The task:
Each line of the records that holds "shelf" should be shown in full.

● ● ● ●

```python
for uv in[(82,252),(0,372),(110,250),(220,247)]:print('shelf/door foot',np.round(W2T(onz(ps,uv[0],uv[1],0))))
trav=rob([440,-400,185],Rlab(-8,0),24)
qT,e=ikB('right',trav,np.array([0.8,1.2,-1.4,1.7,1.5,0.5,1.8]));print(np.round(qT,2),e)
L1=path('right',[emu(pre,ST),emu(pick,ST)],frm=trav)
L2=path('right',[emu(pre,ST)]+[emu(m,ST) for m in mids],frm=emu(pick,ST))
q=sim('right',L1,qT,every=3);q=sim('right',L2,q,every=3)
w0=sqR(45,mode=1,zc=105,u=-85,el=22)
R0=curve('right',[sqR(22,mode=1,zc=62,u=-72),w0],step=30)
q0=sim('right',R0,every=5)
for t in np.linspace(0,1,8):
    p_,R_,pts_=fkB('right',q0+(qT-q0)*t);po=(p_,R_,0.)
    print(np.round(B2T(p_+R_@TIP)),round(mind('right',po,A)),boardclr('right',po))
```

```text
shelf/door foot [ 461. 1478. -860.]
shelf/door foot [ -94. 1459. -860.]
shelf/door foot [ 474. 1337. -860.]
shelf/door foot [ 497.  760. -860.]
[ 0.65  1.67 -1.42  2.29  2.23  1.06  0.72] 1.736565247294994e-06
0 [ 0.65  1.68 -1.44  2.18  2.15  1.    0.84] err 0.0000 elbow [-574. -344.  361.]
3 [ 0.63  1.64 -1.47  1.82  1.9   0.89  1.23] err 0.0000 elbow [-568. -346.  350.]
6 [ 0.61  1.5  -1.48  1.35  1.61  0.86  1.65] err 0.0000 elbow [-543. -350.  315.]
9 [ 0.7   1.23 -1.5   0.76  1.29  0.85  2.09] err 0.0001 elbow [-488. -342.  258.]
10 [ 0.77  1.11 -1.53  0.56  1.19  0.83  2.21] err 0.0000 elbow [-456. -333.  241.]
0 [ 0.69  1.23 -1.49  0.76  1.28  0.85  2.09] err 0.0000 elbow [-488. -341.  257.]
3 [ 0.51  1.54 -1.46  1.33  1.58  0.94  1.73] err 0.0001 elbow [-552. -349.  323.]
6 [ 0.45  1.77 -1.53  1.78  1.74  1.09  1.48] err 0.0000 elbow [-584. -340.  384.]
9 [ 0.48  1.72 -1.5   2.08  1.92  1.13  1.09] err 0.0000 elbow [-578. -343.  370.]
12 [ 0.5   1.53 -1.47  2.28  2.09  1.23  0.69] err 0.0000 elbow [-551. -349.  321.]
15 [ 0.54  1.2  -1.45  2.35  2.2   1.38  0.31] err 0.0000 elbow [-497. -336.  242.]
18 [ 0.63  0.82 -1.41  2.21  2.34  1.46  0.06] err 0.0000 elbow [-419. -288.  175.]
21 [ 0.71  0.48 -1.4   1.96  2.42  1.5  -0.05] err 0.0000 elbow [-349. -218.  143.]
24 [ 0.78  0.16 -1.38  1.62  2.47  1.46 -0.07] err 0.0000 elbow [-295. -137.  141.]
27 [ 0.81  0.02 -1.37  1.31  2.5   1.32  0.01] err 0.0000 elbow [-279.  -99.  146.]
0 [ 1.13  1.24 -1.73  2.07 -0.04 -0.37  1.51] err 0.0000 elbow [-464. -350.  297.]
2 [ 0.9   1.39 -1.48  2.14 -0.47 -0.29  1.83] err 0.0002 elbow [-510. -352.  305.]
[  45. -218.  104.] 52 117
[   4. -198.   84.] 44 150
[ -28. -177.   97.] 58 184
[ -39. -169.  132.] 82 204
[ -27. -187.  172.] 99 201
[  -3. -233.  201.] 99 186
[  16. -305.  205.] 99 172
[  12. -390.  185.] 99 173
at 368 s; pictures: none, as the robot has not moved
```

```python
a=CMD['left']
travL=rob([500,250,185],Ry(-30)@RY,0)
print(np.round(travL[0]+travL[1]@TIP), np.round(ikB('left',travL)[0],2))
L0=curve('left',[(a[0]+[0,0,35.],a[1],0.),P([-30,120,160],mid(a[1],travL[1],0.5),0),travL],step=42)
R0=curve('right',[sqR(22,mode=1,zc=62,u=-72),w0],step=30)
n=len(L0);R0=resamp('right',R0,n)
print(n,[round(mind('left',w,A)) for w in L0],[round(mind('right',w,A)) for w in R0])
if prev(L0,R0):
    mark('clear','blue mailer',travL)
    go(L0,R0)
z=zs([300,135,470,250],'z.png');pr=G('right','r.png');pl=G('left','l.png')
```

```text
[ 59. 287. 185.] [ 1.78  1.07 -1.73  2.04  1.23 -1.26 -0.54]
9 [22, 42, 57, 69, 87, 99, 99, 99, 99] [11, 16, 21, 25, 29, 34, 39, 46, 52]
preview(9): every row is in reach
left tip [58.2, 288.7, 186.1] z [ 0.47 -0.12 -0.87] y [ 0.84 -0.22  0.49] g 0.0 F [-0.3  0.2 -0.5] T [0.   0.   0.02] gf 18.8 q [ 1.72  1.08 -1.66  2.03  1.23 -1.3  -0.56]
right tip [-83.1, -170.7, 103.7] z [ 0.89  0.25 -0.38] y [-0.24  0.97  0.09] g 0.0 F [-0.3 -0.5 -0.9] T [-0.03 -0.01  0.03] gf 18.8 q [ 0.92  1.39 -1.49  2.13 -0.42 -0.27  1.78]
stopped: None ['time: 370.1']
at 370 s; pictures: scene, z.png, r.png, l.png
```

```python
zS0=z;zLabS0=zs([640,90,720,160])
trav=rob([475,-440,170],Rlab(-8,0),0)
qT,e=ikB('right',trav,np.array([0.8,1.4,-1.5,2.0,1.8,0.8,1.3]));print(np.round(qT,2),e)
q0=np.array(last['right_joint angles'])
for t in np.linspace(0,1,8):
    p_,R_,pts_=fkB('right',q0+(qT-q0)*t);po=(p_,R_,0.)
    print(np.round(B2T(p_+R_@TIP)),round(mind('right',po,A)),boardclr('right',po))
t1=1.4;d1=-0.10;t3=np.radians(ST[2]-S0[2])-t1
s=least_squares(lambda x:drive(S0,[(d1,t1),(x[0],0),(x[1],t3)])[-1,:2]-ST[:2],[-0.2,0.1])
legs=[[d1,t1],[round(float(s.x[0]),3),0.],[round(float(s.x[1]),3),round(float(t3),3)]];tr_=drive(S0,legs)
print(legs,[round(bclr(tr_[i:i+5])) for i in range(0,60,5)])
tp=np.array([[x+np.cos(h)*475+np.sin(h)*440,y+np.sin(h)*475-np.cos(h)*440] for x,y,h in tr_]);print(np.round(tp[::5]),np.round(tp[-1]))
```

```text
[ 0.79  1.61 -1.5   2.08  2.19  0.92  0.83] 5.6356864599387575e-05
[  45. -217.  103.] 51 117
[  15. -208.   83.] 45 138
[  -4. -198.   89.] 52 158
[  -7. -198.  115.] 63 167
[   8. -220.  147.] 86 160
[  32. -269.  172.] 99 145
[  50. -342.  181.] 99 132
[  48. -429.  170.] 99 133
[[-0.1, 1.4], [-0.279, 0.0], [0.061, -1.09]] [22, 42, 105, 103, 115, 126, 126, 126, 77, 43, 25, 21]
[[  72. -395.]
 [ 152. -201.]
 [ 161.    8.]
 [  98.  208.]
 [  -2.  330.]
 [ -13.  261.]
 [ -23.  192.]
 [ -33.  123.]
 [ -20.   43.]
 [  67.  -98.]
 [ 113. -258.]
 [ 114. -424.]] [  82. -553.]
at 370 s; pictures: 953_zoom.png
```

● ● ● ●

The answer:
for uv in[(82,252),(0,372),(110,250),(220,247)]:print('shelf/door foot',np.round(W2T(onz(ps,uv[0],uv[1],0))))
shelf/door foot [ 461. 1478. -860.]
shelf/door foot [ -94. 1459. -860.]
shelf/door foot [ 474. 1337. -860.]
shelf/door foot [ 497.  760. -860.]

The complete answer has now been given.